Flaxseed oil is made when dried flaxseeds are put in a mechanical press and pressure is applied downwards. The oil is squeezed out of the seeds and allowed to rest for a number of days. This gives an opportunity for any sediment to sink and the remaining oil is sent through a final filter before bottling. The result is a polyunsaturated oil, very high in Omega-3 fatty acids. However, as a polyunsaturated oil, it is extremely vulnerable to turning rancid. This is why it is important to buy flaxseed oil in a dark bottle, in the refrigerated section of your supermarket.

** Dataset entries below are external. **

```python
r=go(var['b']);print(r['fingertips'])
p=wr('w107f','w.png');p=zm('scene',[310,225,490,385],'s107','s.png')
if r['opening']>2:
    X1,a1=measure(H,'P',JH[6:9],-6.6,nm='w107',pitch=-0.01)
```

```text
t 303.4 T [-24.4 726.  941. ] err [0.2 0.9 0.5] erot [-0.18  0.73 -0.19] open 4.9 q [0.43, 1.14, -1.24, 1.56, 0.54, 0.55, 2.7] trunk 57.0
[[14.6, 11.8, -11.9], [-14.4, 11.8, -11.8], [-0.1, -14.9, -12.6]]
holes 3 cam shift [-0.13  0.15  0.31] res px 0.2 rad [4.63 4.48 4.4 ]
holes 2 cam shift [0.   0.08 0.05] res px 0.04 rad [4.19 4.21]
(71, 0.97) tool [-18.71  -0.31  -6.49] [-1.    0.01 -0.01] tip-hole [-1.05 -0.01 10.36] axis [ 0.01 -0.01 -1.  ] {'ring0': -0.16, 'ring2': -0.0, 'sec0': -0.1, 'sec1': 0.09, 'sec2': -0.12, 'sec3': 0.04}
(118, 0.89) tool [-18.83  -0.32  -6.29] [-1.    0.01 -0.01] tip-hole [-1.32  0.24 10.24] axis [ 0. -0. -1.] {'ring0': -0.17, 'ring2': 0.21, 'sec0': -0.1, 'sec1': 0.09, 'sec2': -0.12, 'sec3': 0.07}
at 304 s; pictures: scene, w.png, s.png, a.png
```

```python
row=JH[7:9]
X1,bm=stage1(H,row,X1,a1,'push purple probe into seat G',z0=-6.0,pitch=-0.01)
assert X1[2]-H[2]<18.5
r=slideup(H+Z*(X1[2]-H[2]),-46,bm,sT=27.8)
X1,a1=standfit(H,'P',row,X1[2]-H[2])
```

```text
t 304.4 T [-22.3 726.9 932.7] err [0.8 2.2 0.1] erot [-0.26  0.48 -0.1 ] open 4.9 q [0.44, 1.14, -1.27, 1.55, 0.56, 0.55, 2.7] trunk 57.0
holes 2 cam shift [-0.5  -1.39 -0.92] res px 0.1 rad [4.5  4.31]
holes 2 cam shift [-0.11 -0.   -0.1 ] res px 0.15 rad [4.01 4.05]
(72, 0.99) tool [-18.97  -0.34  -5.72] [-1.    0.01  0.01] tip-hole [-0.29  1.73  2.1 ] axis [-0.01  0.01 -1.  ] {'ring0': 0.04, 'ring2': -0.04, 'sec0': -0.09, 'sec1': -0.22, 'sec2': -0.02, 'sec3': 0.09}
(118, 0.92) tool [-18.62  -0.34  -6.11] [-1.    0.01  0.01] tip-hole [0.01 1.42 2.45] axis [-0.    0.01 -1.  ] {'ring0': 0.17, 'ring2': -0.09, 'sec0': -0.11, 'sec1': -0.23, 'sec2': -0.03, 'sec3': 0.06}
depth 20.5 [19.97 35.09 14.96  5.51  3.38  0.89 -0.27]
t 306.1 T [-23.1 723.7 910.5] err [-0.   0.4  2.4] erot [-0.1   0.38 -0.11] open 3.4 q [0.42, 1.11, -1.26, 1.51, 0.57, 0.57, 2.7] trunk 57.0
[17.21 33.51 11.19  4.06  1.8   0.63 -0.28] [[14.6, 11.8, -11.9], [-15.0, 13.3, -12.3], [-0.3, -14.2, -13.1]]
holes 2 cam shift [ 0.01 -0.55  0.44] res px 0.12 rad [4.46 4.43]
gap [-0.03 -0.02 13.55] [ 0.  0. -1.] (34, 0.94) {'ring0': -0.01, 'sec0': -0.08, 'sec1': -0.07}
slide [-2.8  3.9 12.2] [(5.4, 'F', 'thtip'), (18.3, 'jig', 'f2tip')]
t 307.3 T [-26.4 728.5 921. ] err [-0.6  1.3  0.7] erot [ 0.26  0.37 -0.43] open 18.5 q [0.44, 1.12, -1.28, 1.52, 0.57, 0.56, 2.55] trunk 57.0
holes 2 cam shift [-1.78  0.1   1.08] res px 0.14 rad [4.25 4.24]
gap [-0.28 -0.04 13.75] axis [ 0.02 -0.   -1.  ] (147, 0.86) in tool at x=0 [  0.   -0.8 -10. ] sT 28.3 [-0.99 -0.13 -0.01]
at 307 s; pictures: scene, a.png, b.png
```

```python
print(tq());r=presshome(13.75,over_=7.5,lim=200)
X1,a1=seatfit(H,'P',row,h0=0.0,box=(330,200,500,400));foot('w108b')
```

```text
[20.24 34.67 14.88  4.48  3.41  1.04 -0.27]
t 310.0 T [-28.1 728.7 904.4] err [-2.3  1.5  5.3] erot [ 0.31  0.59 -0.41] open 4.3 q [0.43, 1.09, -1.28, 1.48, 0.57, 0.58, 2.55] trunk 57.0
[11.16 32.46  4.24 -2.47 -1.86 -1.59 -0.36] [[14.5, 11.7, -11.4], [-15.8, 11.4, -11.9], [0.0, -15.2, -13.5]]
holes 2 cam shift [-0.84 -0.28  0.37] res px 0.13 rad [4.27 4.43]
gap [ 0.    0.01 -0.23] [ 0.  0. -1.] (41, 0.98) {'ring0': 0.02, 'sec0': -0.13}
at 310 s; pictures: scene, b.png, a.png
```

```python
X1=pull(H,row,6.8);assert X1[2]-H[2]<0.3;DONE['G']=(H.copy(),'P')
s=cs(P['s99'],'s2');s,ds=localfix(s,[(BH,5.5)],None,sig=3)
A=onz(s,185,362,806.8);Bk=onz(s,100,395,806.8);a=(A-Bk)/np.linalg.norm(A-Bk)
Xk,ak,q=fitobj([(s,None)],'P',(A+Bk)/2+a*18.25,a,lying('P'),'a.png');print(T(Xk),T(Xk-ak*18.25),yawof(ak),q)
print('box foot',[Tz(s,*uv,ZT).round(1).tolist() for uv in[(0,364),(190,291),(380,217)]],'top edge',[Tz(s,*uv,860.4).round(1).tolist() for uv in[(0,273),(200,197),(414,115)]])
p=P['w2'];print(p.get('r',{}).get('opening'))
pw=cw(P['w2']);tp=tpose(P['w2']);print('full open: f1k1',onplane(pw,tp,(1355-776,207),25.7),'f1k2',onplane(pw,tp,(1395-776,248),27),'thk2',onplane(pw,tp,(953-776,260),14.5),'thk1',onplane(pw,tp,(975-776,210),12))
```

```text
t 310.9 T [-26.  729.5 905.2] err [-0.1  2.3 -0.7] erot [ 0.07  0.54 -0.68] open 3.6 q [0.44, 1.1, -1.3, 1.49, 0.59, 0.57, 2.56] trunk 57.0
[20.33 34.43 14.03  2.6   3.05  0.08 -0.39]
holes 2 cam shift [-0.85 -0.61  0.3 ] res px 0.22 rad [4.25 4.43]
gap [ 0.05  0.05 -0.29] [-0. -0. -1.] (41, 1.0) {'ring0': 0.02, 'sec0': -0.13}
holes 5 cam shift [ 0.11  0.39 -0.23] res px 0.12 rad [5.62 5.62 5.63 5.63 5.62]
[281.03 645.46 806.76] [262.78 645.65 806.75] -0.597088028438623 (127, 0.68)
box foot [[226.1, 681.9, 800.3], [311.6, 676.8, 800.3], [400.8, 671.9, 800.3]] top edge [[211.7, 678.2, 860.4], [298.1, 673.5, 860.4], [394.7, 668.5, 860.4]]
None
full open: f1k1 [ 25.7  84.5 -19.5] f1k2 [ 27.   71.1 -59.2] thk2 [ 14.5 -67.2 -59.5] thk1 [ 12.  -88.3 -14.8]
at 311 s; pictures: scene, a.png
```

It is important to note that, like sesame oil, flaxseed oil is a polyunsaturated. Extra care must be taken to purchase, store, and use it properly. It is included in this list because it is an excellent source of essential Omega-3 fatty acids. Because flaxseed oil is so expensive, it is best to think of it as a ‘nutritional supplement’ versus a standard cooking oil.

Recipe

Add a spoonful of flaxseed oil to the blender when making your morning smoothie. Drizzle it over a salad or a bowl of hummus. You can make these Flaxseed Crackers extra special by brushing a little flaxseed oil on them, at the end of their dehydrating, and sprinkling with spices. They will be extra flavorful and nutritious.

Ghee

Type of Fat:65% saturated
Health Benefits:Lactose free, high in Butyric Acid (good for colon) and rare vitamin K2,  anti-inflammatory
Taste/Smell:Intense buttery, rich, nutty
Heat:None → High
Maximum Temp:485°F
How to Use:All types of cooking
What to Look For:A glass jar, real ghee made from cow’s milk (not vegetable oils)
Storage:Cupboard for semi-solid / refrigerator for solid

How It Is  Made

While not technically an oil, ghee deserves an honorable mention. It is another fat popular in Eastern cooking and traditional medicine. Culinarily, it performs exactly like an oil. Ghee is made by simmering butter and skimming off the foamy milk solids from the surface. If you have ever accidentally let a pan of melting butter burn, then you know the distinct smell and brown-black colour. That is caused by the milk in butter! By removing this component, a.k.a. clarifying the butter, the leftover pure fat (ghee) can withstand high temperatures. Spices are often incorporated in the simmering process to make special flavours of ghee.  

Recipe

Why not try making your own ghee?! You can keep it on hand in a glass jar, ready to saute veggies, stir in to mashed potatoes, or spread on toast.

Instructions:

  1. Use your highest quality pot to bring a brick of unsalted grass-fed butter to a low simmer. After it has melted, the butter will separate into three layers: a foamy top, pure butter in the middle, and milk solids on the bottom.
  2. Hold the melted butter at the medium-low temperature until the middle layer intensifies in colour. Be patient and do not raise the heat! You can use a spoon to push away the foamy layer and check on the clarified butter.
  3. When you are happy with how the middle layer looks and smells, turn off the heat and skim off all the foamy milk into a separate bowl. Wait a minute for pot’s contents to resettle.
  4. Then, slowly pour out the golden middle layer through a strainer and into a clean, glass jar. The solid milk particles will be left behind in the pan. Store your ghee in a cool, dry place. It will keep for several weeks at room temperature.

*Bonus: To make an Indian Spiced Ghee, try adding a teaspoon of any of the following spices while the butter is simmering: mustard seeds, cumin seeds, turmeric, coriander, ginger, cinnamon, cardamom pods, and fennel seeds.